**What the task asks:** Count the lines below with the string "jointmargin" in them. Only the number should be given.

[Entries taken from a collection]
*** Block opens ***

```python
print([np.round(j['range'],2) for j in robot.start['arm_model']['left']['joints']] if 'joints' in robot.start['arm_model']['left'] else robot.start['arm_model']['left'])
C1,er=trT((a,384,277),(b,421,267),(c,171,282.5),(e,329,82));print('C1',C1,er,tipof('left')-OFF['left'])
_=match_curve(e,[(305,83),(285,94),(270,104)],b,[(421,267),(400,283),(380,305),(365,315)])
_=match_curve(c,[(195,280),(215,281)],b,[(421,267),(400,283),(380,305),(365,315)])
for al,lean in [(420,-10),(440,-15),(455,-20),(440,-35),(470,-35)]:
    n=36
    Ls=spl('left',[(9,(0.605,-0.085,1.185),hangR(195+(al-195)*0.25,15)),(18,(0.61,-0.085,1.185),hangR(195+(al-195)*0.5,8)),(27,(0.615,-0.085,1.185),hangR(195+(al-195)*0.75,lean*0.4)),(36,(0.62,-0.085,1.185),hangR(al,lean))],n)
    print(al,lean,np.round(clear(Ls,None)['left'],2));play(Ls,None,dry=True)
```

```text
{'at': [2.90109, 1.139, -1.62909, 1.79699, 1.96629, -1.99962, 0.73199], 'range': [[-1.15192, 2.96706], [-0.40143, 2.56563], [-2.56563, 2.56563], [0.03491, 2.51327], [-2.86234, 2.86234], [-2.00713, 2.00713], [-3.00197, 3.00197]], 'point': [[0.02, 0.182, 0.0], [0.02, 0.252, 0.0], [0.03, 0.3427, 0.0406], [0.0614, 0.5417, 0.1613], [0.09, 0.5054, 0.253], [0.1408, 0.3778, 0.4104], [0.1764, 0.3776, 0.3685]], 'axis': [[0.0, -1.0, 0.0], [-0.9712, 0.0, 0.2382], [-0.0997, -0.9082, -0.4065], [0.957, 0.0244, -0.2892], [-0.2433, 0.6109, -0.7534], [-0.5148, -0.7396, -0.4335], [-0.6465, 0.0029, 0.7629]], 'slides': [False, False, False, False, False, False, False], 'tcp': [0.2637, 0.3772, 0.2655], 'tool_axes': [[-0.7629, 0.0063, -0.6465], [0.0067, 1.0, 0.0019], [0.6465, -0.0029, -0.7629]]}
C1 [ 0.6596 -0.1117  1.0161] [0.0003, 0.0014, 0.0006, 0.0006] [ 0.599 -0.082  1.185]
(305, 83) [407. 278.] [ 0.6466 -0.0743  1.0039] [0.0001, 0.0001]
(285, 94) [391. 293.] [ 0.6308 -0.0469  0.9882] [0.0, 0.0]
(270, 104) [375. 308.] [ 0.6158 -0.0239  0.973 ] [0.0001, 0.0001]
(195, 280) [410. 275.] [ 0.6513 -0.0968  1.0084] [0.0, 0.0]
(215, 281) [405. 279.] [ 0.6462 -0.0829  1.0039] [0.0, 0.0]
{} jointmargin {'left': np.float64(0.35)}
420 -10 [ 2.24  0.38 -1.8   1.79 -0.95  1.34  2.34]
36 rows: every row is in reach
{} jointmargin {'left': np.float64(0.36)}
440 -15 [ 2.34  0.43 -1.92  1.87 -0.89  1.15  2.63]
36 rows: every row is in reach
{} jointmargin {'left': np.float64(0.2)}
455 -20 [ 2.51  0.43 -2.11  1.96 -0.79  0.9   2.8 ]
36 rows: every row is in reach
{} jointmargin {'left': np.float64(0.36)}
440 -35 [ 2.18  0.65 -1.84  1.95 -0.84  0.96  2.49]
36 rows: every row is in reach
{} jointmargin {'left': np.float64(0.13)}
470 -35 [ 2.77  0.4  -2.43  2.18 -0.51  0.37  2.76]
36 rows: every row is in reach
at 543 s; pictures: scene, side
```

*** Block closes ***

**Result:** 5